7. Assembly: Integration into a Single Unit
Assembly is a delicate operation, often performed in a cleanroom environment. Due to the crosswise arrangement of the rollers, assembly is more complex than for standard bearings.

• One ring (often the inner or outer ring, which is split into two halves) is placed in a fixture.

• Rollers are carefully inserted one by one into the pockets of the retainer, which keeps them evenly spaced and prevents contact and friction between adjacent rollers.

• The second ring is then carefully fitted to complete the assembly.

8. Cleaning, Lubrication, and Inspection: The Final Check

• Cleaning: The assembled bearing is thoroughly cleaned to remove any abrasive particles or contaminants from the manufacturing process.

• Lubrication: It is then filled with specified high-quality grease, or prepared for oil lubrication, selected based on the bearing’s operating speed and temperature range.

• Inspection: Finally, the bearing undergoes a series of strict 100% full inspections.
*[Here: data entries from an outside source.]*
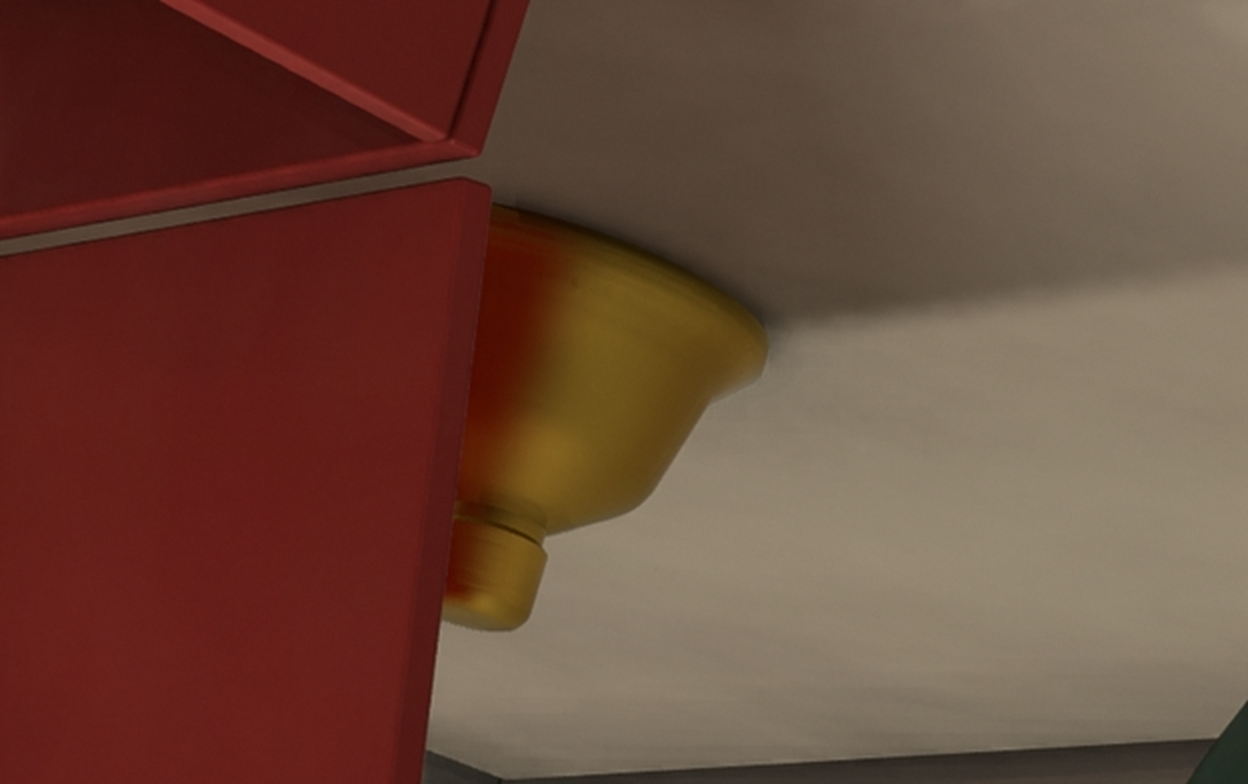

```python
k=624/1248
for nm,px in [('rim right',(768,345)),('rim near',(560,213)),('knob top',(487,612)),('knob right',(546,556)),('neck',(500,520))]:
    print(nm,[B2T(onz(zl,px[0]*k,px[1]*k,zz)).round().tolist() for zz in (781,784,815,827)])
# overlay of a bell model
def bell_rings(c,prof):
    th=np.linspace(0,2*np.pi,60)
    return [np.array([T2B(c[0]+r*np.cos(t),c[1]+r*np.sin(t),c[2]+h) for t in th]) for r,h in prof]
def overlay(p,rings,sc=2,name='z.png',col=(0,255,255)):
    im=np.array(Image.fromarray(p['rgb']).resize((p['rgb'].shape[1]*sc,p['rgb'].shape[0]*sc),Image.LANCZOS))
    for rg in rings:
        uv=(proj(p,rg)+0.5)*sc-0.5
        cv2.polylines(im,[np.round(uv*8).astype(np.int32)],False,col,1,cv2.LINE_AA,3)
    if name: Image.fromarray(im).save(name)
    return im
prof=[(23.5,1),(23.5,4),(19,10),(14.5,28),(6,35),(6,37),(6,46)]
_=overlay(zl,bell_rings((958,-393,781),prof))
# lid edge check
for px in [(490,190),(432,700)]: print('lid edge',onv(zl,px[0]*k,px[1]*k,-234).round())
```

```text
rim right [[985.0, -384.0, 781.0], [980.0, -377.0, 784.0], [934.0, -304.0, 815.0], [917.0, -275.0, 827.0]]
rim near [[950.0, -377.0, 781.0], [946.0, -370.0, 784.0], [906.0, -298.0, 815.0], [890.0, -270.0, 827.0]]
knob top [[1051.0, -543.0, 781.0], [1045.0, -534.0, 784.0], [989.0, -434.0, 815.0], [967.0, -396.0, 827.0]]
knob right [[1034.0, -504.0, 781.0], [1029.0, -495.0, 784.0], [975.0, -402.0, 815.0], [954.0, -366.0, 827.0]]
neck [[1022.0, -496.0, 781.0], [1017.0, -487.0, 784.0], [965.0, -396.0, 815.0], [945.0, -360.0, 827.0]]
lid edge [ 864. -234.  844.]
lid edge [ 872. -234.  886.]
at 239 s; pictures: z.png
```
This includes checks for:

  • Rotational Accuracy: Measuring runout and non-repetitive runout.

  • Preload Torque: Ensuring starting and running torque meet specifications.

  • Noise and Vibration: Testing for smooth and quiet operation.

  • Dimensional Verification: Confirming all critical dimensions are within tolerance.

Advanced Technologies in Modern Production
Leading manufacturers are increasingly integrating advanced technologies, such as:

• Automated Optical Inspection (AOI): For real-time, non-contact measurement of critical features.

• Superfinishing: A micro-finishing process that further polishes the raceway to a nano-level surface finish, significantly reducing friction and noise.

• Advanced Simulation: Using Finite Element Analysis (FEA) to optimize raceway profiles and preload for specific application needs.

The production of crossed roller bearings at Luoyang MC Bearing is a process that intertwines advanced machinery, metallurgical science, and rigorous quality control. From forging to final inspection, every step is meticulously controlled to transform raw steel into components that define precision and reliability. As the demand for higher accuracy and performance grows in fields like automation and aerospace, the manufacturing processes for these exceptional bearings will continue to evolve.